What I respect a great deal about many of the Thought Vector participants is that they make reflection a part of their daily practice. Now if I could only do that with a little more efficiency of language and time.
Associative Trails – primed and ready for more details about a “concept experience”
“experience and reflect on a particular exercise related to a key concept in the essay. The idea here is to turn concepts into experiences–in other words, to take a key “dream” from the essay and make it something you do, something you make. For each essay, we’ll specify the experience and set up the parameters”
Physics – Chemistry
- ELECTRONS!
- thermionic switch (vacuum tubes / Diodes? / Edison effect)
- current / capacitors
- fibre optic
- lasers electrostatic printing (dry photography?)
- nanotubes
- radio waves
- frequency spectrum
Technology – Hardware
- Laser printer
- magnetic steel – hard disk drives
- Monitors – CRT, LCD
- 802.11 wifi
- Wearable devices: GoPro, Google Glass
Computer Science – Mathematics
- Machine Language (universal language)
- Input-Output
- Logic
- Array
- Decision tree
- Regular expressions
- Big Data analysis – data mining – Spurious correlations – SQL query / Facebook graph
- Wikipedia
- meta tag / hashtag
Library Science – Information Literacy
- Record Keeping
- Indexing
- Open access
- Reproducing content without mention of copyright restrictions
Humanities – Education – Social Science – Psychology – Neuroscience
- recall
- memory augmentation
- personal agency
- privacy
- Critical thinking
- Selection
- Reflection
- Interpretation / Sense making / Connecting / Associating
- Analysis
- Collaboration
- Synthesis
Pop Culture
- SteamPunk – miniature mechanical levers accomplishing complex computations
- Matrix – direct input without sensory experience
This list is not exhaustive!
Giulia, Your post is itself an associative trail…I enjoyed following. 😉
This I loved: “… the value of a university experience comes from the pedagogy from the instructor”. Yes. I tried to express this by writing just a bit about my observation about how personal the #thoughtvectors leaders are making this experience….using their very presence as pedagogy. Powerful that.

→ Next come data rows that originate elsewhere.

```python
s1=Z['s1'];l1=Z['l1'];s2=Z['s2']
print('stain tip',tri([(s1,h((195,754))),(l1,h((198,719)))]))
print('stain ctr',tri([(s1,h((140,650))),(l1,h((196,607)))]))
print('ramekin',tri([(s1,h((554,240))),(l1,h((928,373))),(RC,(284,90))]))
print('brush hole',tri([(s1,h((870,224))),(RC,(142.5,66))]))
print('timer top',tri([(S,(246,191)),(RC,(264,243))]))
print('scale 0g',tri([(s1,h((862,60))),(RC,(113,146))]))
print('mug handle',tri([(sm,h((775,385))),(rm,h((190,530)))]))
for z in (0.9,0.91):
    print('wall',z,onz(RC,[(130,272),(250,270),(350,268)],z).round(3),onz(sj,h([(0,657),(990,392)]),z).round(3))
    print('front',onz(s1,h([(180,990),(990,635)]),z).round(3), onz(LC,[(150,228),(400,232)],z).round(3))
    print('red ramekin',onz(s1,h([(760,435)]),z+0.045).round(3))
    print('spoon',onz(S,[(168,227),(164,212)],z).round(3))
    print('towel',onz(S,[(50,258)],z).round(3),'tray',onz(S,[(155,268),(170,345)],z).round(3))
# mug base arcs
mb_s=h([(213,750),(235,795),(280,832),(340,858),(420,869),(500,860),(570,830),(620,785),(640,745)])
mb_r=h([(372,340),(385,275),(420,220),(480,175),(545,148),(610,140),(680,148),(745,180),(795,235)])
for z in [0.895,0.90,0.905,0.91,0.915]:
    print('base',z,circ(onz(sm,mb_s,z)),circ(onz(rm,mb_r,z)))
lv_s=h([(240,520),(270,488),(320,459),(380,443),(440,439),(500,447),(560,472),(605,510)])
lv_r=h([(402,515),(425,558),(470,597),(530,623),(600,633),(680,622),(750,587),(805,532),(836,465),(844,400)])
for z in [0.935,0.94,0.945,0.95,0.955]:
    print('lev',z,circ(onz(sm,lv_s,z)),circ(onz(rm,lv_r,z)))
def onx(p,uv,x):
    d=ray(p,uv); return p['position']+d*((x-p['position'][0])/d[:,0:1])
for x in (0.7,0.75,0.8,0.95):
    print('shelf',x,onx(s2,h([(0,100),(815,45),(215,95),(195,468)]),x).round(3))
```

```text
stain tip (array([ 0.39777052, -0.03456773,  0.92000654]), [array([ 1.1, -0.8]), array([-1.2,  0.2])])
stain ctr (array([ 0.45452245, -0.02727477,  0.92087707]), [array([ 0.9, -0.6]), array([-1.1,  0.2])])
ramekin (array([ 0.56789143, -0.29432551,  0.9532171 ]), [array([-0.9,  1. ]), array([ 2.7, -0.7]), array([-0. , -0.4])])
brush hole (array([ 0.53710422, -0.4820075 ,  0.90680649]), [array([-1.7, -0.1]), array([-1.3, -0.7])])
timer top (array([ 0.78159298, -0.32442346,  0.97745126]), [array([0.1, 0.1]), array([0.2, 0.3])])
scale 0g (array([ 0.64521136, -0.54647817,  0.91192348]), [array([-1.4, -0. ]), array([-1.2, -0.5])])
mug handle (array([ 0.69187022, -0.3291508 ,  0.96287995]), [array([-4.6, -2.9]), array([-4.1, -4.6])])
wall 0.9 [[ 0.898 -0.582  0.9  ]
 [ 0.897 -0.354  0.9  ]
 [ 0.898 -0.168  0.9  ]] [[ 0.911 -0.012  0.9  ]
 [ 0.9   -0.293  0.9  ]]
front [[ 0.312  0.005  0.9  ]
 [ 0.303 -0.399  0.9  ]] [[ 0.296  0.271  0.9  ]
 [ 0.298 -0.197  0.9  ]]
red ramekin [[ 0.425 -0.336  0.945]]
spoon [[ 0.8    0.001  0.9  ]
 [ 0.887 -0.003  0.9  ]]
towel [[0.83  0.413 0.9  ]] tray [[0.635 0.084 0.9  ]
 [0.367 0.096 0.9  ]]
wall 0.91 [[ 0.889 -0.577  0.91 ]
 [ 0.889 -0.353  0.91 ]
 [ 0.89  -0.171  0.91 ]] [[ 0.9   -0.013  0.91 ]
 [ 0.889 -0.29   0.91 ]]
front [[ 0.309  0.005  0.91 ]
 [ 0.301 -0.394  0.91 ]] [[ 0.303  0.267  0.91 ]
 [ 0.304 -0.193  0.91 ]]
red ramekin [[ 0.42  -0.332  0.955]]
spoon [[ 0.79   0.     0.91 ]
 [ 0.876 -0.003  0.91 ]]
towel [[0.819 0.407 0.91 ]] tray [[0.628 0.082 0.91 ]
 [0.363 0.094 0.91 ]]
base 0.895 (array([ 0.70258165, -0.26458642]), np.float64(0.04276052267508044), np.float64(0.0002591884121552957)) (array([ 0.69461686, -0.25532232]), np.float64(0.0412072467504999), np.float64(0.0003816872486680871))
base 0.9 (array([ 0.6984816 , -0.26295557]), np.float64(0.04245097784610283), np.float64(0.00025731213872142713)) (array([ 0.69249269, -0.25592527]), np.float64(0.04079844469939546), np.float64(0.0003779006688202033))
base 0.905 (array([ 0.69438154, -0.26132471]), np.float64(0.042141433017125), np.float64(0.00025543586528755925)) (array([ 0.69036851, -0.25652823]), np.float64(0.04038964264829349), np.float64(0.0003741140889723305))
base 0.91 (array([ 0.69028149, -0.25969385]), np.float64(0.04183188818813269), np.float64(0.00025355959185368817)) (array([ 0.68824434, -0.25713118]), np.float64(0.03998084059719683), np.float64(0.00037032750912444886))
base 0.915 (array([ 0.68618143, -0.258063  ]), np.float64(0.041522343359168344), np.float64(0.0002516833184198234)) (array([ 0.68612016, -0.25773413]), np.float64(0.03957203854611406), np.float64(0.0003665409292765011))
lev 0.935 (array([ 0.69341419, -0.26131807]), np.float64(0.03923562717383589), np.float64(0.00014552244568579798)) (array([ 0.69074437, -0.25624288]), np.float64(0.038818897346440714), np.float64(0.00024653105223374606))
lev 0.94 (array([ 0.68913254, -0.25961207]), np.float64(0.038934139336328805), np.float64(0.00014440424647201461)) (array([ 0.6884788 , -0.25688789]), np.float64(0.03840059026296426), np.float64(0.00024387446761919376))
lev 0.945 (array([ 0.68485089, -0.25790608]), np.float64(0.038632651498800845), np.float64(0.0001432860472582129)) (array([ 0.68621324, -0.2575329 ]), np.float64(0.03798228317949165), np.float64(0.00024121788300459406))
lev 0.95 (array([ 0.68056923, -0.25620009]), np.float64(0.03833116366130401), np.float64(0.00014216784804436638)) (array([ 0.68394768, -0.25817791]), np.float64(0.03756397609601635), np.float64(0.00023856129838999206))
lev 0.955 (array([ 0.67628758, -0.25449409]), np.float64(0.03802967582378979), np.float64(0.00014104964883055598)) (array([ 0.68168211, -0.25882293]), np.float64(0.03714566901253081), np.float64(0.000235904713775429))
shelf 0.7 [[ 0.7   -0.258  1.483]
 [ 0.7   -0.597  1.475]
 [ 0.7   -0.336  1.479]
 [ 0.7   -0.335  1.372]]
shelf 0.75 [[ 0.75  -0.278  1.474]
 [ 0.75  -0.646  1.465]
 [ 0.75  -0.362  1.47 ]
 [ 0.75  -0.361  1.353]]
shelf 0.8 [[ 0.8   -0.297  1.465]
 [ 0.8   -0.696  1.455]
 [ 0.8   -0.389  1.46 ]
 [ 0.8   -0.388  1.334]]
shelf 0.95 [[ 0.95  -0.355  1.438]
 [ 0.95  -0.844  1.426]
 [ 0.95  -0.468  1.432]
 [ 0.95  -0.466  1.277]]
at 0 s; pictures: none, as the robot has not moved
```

And…practice narration…also something I aspire to do a better job of. I hope this summer experience will help me to develop the discipline to do just that.
Cindy, I agree so much with what you write. The personal elements have really proven to be very engaging. This is no auto-graded, automatized class, for sure! My associative trails terrify me; it’s a wonder I get anything done with my brain going in all directions like that. Thanks for your comment, I really appreciate it, certainly lessens the fear of thinking these things through so publicly.